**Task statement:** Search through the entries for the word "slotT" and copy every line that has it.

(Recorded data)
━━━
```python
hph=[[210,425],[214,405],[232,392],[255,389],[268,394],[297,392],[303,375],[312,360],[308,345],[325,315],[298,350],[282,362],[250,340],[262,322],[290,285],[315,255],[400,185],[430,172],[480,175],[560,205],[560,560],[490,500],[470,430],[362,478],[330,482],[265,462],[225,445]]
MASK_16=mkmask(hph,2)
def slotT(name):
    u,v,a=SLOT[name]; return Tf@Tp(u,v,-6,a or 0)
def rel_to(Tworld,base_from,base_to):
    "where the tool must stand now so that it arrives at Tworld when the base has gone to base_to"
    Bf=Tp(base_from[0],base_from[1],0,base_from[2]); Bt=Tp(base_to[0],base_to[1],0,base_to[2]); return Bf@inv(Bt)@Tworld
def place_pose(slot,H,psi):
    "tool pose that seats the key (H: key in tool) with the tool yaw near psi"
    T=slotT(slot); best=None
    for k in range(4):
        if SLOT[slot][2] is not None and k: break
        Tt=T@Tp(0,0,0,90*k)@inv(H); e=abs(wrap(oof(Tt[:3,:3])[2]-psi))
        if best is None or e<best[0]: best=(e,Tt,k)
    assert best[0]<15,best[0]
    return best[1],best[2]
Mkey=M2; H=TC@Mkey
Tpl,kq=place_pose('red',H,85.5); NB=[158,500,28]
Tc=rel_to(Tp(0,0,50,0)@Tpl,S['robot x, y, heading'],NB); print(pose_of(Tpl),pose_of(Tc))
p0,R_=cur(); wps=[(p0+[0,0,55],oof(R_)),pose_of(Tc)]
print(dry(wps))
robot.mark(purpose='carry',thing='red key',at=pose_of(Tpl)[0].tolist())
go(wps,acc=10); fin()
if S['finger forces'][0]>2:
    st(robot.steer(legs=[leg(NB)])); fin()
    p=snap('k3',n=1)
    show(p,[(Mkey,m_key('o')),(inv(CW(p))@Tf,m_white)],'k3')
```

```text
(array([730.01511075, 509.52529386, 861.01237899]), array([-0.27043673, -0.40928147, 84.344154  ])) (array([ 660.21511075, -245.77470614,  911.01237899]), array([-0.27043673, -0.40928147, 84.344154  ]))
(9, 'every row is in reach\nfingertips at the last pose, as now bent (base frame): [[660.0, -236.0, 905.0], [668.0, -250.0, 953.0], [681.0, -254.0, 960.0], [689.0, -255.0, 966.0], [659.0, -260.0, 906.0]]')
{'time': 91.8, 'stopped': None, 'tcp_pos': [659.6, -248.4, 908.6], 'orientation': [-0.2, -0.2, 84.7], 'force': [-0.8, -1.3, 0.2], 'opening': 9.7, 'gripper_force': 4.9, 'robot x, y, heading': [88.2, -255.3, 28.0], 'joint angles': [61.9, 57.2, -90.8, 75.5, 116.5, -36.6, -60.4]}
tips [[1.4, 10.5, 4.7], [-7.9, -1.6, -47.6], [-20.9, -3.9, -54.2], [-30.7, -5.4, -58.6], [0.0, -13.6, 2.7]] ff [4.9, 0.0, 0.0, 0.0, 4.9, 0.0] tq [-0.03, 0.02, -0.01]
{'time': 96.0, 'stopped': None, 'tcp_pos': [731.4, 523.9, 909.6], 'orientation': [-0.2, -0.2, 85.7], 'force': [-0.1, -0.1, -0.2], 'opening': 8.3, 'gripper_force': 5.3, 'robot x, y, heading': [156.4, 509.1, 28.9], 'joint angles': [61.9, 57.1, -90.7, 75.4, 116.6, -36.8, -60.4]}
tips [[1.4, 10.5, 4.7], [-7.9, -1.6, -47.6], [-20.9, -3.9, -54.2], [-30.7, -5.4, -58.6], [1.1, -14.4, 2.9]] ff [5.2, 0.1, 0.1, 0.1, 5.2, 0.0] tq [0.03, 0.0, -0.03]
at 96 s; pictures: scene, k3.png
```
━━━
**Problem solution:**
def slotT(name):
    T=slotT(slot); best=None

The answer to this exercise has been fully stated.